Les admirateurs de l'économiste libéral John Maynard Keynes, dont l'ancien chroniqueur du New York Times, Paul Krugman, ont des désaccords majeurs avec les conservateurs des écoles d'économie autrichien et de Chicago. Mais ils ont un terrain d'entente en ce qui concerne les tarifs. Le libéral Krugman partage le dédain du regretté conservateur de Milton Freeman pour les tarifs, avertissant qu'ils sont terribles pour les consommateurs et les entreprises.
Le président Donald Trump poussant 25% de tarifs sur les marchandises importées aux États-Unis du Canada et du Mexique ainsi qu'une hausse de 10% sur les marchandises importées de la Chine continentale, d'innombrables démocrates expriment leur opposition. Mais certains républicains sont également inquiets.
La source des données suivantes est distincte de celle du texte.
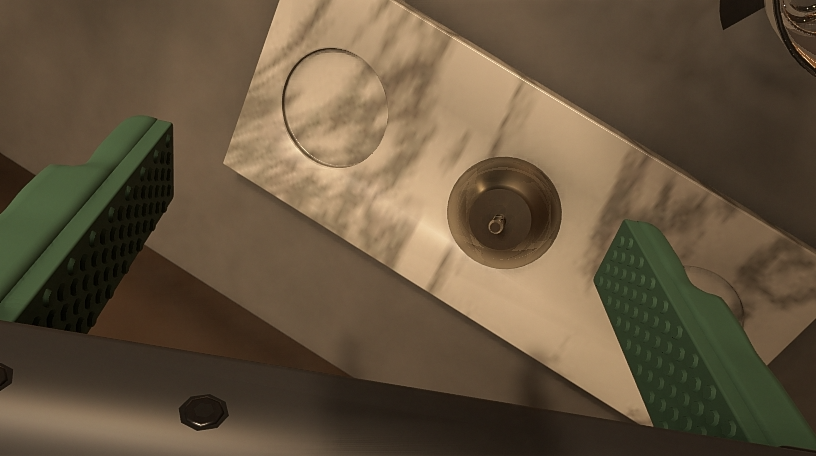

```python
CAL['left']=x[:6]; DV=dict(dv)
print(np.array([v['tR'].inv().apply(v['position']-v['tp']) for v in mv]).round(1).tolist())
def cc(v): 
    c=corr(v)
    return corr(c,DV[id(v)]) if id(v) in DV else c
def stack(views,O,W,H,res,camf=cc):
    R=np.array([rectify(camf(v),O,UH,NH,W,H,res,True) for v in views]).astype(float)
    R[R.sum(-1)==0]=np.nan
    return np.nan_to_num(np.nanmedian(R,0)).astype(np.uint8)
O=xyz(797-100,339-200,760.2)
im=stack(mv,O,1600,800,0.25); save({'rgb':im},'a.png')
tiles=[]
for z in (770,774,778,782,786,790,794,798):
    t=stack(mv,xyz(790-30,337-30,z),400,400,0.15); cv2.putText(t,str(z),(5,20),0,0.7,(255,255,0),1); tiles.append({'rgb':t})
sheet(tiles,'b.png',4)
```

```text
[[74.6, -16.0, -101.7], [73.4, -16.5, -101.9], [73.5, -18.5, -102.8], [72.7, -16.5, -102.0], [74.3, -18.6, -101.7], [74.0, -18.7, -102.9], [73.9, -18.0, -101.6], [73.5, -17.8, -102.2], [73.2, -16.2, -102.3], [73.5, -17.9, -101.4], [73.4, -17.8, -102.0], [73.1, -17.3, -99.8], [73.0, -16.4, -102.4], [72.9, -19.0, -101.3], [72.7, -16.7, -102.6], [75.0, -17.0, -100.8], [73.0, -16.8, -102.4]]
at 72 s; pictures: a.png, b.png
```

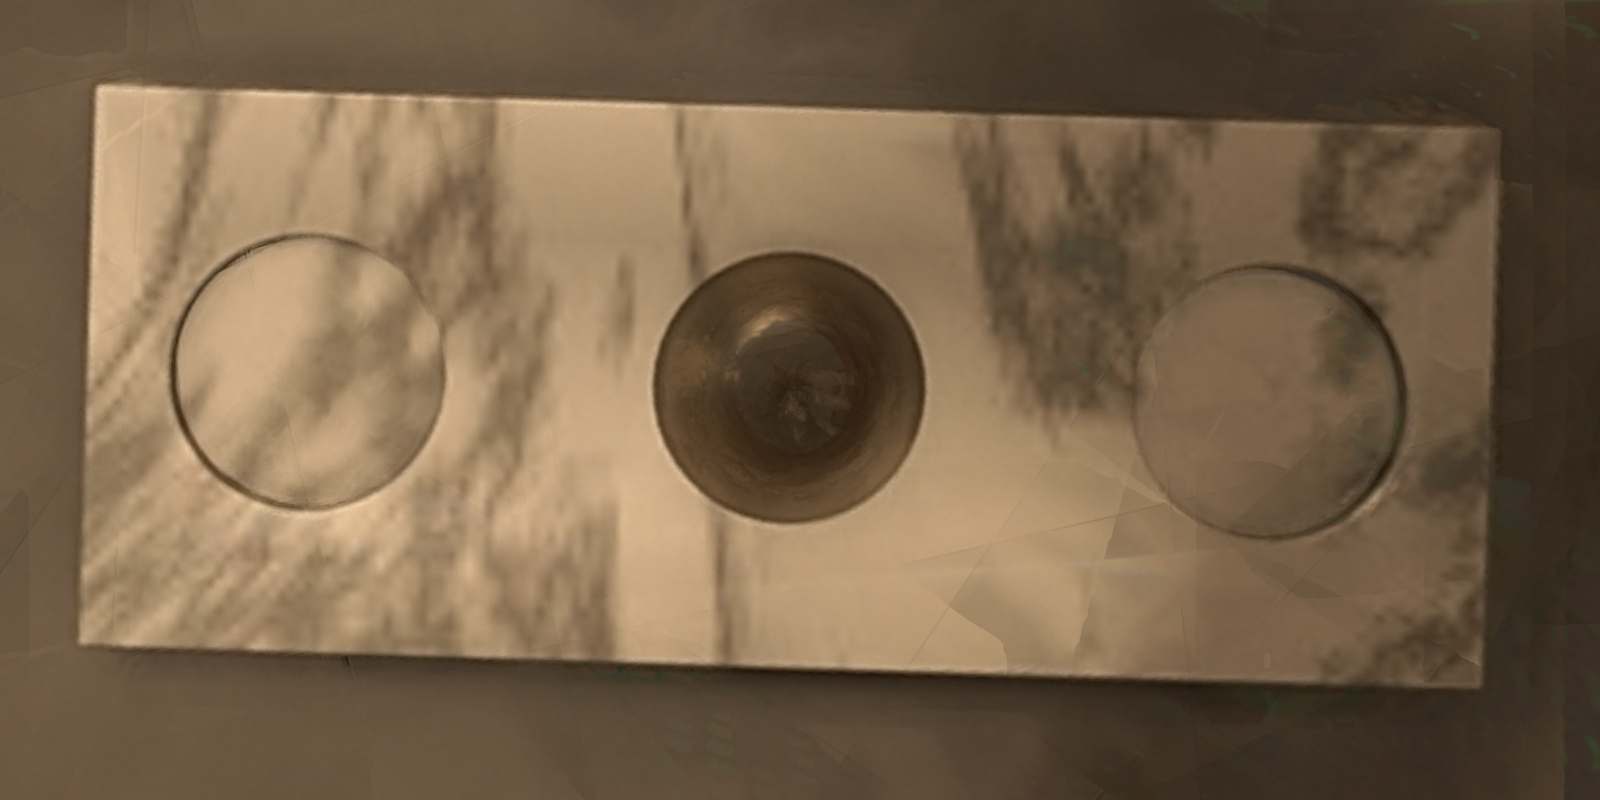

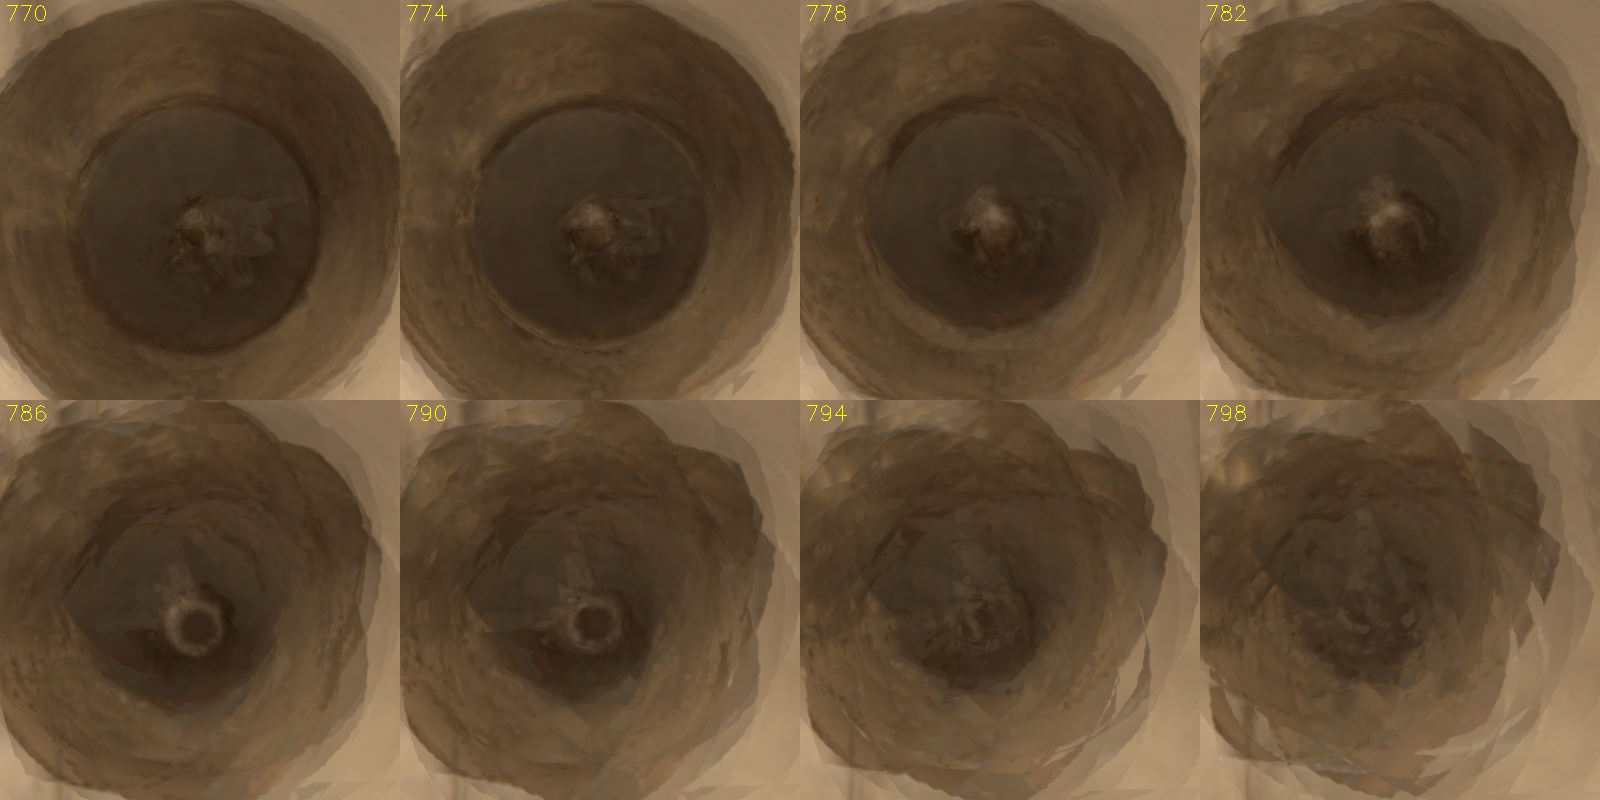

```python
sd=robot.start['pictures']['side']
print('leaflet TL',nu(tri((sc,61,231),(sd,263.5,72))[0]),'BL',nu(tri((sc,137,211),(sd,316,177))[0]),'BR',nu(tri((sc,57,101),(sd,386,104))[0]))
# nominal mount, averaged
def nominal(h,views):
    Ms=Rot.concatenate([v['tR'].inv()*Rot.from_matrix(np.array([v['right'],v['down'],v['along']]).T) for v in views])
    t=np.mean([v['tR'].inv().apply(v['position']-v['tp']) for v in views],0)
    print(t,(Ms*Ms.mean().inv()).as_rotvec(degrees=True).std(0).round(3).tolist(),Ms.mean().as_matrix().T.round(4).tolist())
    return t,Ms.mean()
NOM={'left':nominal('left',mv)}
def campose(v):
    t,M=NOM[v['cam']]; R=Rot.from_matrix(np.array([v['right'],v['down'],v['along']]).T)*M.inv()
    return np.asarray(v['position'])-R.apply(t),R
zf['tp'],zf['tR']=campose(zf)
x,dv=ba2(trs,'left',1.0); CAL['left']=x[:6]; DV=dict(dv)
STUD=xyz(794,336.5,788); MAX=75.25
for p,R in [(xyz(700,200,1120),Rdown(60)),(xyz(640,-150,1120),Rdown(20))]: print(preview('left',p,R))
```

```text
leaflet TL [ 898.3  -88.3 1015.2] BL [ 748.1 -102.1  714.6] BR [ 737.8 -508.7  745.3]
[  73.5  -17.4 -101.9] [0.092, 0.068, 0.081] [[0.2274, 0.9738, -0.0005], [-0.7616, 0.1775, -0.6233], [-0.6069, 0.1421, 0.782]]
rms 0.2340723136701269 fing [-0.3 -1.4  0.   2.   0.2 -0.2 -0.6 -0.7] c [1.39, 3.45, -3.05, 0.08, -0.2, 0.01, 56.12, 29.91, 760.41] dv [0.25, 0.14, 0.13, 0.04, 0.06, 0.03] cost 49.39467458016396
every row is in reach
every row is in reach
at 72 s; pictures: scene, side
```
« Les législateurs du GOP disent qu'ils entendent des propriétaires d'entreprises, des exportateurs, des agriculteurs et des dirigeants locaux que la menace de Trump de tarifs abruptes contre le Canada, le Mexique et l'Europe effrayent les sentiments commerciaux aux États-Unis », explique Bolton. « Les entreprises se sentent moins confiantes quant à l'expansion des opérations et à l'embauche de nouveaux travailleurs, étant donné leur incertitude sur les coûts des marchandises importées et la perte potentielle des marchés étrangers au cours de la prochaine année. »
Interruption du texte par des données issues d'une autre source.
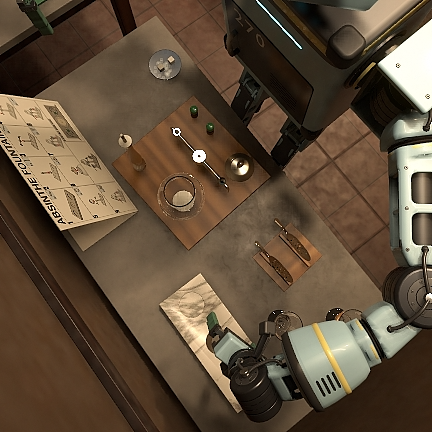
La sénatrice Susan Collins (R-Maine) fait partie des républicains qui s'expriment.
Le conservateur modéré a déclaré à la colline: « Les tarifs canadiens auront certainement un impact préjudiciable sur l'économie du Maine et sur les communautés frontalières en particulier. Nous avons, par exemple, une grande usine de papier dans le nord du Maine à la frontière qui obtient sa pulpe du Canada. Ce moulin seul, qui est de loin le tarft.
Collins a souligné les produits en bois, les homards, les bleuets et les pommes de terre comme certains des articles qui, dans le Maine, seront affectés négativement par de nouveaux tarifs.
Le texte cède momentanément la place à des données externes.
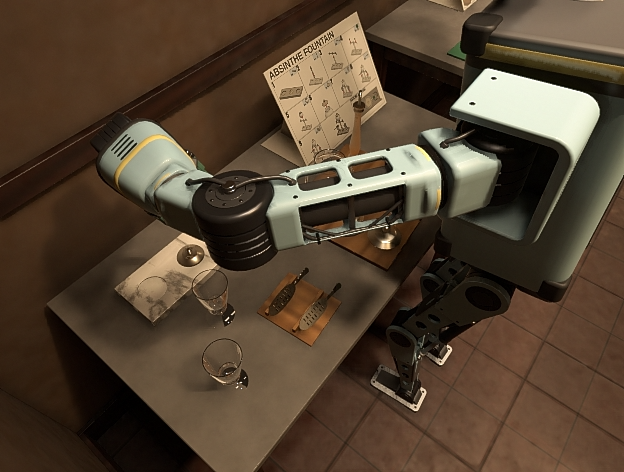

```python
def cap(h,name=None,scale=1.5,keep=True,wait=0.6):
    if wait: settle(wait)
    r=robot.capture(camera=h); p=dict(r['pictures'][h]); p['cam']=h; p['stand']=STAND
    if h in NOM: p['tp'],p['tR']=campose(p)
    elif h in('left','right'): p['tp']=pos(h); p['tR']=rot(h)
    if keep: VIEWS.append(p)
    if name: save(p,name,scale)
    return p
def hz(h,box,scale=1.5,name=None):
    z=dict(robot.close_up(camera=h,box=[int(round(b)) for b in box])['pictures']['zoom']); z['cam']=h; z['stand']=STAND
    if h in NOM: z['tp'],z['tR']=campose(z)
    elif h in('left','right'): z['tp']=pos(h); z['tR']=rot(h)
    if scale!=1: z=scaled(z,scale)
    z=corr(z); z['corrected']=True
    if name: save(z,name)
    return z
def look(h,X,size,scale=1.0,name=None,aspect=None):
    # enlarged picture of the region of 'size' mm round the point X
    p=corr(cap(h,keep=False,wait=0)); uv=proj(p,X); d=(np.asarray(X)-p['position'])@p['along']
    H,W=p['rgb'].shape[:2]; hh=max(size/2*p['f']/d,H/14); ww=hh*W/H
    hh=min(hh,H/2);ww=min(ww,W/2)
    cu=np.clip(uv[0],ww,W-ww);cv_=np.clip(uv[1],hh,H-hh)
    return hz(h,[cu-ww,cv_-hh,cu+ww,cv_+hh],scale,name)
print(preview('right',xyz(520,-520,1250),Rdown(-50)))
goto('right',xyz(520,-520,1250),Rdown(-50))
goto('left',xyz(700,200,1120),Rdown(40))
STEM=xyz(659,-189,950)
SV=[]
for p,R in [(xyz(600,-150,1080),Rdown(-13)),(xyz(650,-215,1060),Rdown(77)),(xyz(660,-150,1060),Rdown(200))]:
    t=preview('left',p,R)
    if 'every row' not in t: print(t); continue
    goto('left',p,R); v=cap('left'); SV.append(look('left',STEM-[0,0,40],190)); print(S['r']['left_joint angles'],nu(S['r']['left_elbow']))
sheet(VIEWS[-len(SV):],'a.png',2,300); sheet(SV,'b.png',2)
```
Collins a déclaré à The Hill: « Je pense que cela gèle les investissements jusqu'à ce qu'ils sachent exactement quel sera l'impact. Je comprends donc le désir du président de niveler les règles du jeu, mais le Canada n'est tout simplement pas le problème dans le Maine. »
Selon le sénateur Rand Paul (R-Kentucky), de nouveaux tarifs auront un impact négatif dans le Bluegrass State.
Paul a déclaré à The Hill: « J'ai toutes les grandes industries du Kentucky qui me font du lobbying contre eux: les spécialistes du cargo, les agriculteurs, les fabricants de bourbon, les constructeurs de maison, les vendeurs de maisons – vous le nommez – les fabricants de clôtures. L'industrie du bourbon dit toujours des tarifs de représailles (pendant le premier terme de Trump). Ainsi.